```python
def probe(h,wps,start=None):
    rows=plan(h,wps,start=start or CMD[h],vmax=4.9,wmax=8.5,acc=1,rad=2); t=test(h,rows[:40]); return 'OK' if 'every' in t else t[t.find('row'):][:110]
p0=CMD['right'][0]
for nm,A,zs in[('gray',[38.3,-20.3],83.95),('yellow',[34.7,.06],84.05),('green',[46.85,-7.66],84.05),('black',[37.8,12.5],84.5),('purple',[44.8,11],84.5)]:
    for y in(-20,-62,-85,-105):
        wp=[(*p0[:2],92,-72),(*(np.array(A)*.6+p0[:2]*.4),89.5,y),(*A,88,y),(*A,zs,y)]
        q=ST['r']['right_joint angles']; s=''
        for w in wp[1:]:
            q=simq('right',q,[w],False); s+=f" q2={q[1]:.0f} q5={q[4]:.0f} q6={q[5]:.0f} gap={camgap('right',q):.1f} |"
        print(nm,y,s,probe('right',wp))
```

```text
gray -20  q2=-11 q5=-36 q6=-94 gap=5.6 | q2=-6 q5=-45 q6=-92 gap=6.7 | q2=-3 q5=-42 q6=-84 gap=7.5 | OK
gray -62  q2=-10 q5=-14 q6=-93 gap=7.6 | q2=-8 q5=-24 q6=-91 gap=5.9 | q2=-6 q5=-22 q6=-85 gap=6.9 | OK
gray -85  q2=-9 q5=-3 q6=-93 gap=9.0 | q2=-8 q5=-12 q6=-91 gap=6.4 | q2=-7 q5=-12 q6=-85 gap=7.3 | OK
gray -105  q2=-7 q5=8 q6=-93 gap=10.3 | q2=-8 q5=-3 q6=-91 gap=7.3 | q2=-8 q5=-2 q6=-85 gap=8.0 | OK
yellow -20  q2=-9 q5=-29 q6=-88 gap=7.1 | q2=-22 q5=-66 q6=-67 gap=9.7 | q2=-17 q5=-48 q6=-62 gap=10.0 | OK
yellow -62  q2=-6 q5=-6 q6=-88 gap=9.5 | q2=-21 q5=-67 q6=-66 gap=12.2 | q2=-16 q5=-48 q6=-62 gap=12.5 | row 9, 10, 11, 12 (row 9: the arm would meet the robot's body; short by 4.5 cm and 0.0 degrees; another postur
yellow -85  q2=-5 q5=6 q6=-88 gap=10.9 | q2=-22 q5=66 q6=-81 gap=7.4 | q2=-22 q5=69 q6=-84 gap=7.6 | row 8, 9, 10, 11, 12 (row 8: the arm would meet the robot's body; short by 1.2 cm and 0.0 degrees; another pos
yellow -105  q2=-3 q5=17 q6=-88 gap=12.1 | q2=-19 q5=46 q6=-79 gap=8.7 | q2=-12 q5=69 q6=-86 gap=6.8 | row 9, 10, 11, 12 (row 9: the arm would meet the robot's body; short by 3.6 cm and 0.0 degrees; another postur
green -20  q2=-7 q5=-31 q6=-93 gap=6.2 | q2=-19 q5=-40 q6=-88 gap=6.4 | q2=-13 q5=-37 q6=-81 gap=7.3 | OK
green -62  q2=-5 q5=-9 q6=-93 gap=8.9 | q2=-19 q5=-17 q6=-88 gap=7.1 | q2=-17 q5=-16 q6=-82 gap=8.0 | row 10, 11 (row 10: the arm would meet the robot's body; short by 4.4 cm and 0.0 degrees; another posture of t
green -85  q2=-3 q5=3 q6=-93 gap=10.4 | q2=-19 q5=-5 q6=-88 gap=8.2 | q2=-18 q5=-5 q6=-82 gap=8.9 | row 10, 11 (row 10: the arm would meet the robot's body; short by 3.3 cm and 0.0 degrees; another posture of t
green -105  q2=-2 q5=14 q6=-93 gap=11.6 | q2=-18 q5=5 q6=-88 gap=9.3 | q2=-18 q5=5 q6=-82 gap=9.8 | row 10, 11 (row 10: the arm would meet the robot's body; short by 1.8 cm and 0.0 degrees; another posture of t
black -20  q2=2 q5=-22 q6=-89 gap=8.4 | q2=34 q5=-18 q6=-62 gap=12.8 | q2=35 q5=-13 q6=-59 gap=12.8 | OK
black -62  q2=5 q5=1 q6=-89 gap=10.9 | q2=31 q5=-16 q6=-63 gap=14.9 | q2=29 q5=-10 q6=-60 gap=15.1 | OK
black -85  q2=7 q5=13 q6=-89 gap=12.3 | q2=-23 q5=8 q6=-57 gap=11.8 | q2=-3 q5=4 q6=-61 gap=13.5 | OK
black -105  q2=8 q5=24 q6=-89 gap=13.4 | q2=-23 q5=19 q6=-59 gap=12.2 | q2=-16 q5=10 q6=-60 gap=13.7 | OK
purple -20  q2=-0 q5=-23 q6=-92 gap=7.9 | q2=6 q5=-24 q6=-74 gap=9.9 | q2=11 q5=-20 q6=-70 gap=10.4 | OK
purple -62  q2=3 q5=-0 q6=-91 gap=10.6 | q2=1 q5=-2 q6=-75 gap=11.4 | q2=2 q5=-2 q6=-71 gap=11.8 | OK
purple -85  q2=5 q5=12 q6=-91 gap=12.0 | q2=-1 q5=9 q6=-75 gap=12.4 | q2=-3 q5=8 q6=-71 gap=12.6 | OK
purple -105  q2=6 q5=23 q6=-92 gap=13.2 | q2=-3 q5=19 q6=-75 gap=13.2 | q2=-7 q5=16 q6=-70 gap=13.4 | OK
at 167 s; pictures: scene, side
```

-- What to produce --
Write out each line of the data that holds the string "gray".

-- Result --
for nm,A,zs in[('gray',[38.3,-20.3],83.95),('yellow',[34.7,.06],84.05),('green',[46.85,-7.66],84.05),('black',[37.8,12.5],84.5),('purple',[44.8,11],84.5)]:
gray -20  q2=-11 q5=-36 q6=-94 gap=5.6 | q2=-6 q5=-45 q6=-92 gap=6.7 | q2=-3 q5=-42 q6=-84 gap=7.5 | OK
gray -62  q2=-10 q5=-14 q6=-93 gap=7.6 | q2=-8 q5=-24 q6=-91 gap=5.9 | q2=-6 q5=-22 q6=-85 gap=6.9 | OK
gray -85  q2=-9 q5=-3 q6=-93 gap=9.0 | q2=-8 q5=-12 q6=-91 gap=6.4 | q2=-7 q5=-12 q6=-85 gap=7.3 | OK
gray -105  q2=-7 q5=8 q6=-93 gap=10.3 | q2=-8 q5=-3 q6=-91 gap=7.3 | q2=-8 q5=-2 q6=-85 gap=8.0 | OK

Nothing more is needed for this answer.